Leaving Toulouse
As I had mentioned before, B. kindly dropped me off before he went to work in the morning at the petrol station on the western section of the highway ring, pointing south. There were lots of cars but I figured most of them are just going somewhere within Toulouse, so I asked just drivers with something else than 31 on their number plates. (France is divided into 100 departments and each of them has a number designated to it. 31 belongs to the department of Haute-Garonne, where Toulouse is located.) Before I got picked up by two Frenchmen after half an hour, I had seen a plane passing quite low above me (the airport isn’t far away) but I couldn’t tell if it were an Airbus. We didn’t talk at all for quite some time as the guy next to the driver had a long phone call, but later they showed me Pic du Midi in the distance. There appear to be two mountains of this name – it means simply “Peak of Midi” (Midi = southern France) – but looking at the map it had to be Pic du Midi de Bigorre, especially as I seem to remember the dome of the famous observatory on the top.
They dropped me at a petrol station after 100 km and the first driver I asked – because he had Spanish plates – agreed to give me a lift. L. was driving a van to Bilbao. It turned out he was actually a Gallego from a village not far from Santiago de Compostela: when he got a long phone call from a friend, it seemed to me he had a very weird accent.

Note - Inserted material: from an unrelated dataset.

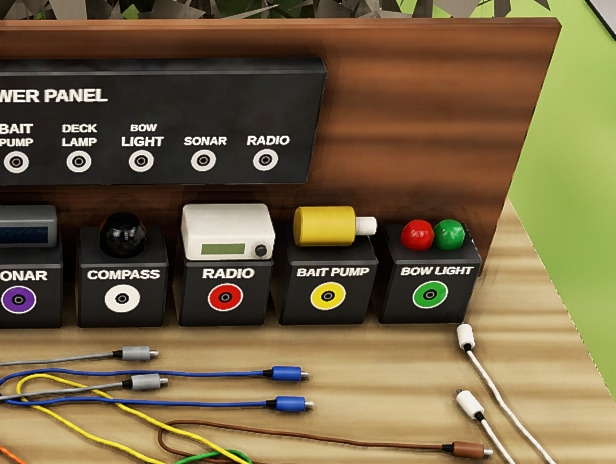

I didn’t understand much but I had thought that my Spanish being so crap is the only reason for this… Anyway, I learned my first phrase in Galician (Bus dias!*) – I later found out it’s actually Bos días, but from his mouth it certainly sounded like Bus. He told me that Galician sounds like Portuguese, but actually isn’t that similar, besides, the Galician they learn in school differs a lot from what they actually speak.
L. works for for the textile company Zara, he named a few more brands they produce, but I didn’t know them, just 2 of them sounded kind of familiar. He told me a bit about his colleagues at work. One of them has the same name as me, another is Romanian, a good worker, but there are many others who don’t want to work but prefer to beg for money on the streets. He heard of a beggar who was offered work by a passer-by, but ran away from the plantation after half a day. Earlier L. worked in Switzerland, in Crans-Montana, where his colleagues were Safet and his brother from Novi Pazar, a mostly Muslim town in Serbia. Safet wasn’t very religious, unlike his brother, a strict Muslim who was fasting during Ramadan, never drank alcohol (except beer) etc.

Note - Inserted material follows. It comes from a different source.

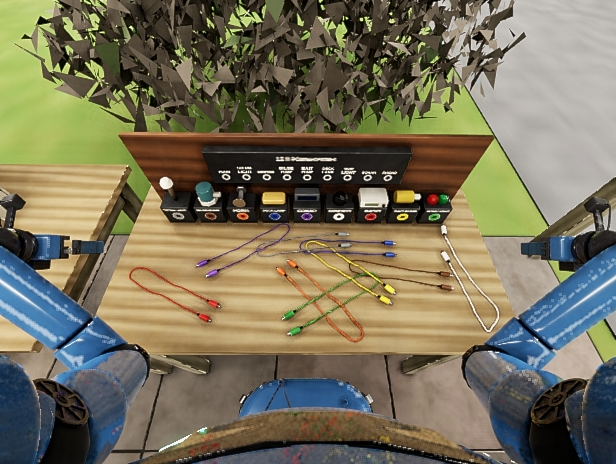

At 11:15 am he left me at the service area after Donostia / San Sebastián, where I asked a few people for a lift. A French couple told me they couldn’t take me because they were on holiday, but another elderly French couple saw no problem with that and took me for about 250 km. We stopped in Bilbao for some shooping, got lost a bit in the city but quickly found the way back to motorway, so I saw just the Sacred Heart Monument (Jesusen Bihotzaren Monumentua / Monumento al Sagrado Corazón) pictured in this article and the sign pointing to the Guggenheim museum. When we started discussing money and prices, it turned out the Frenchman collects coins, so I promised to send him Slovene euro coins once they were isued, and we have kept contact since then.
The real motorway (autopista) ends at Burgos, and after they left me at a petrol station between Burgos and Palencia, I discovered it would be probably a better idea if they had left me there, because the service areas were further apart, and therefore more frequented. But here on autovía (dual carrigeway) there is a petrol station at almost every exit, so I waited for quite some time and in the end asked a Portuguese truck driver to just take me to a busiest one. It was large enough but the mostly Portuguese truck drivers either claimed they aren’t going my way, or that they don’t understand me, although I hardly said more than “Valladolid”. So I rather went to the junction and soon got a lift to Valladolid, almost to the door of my host.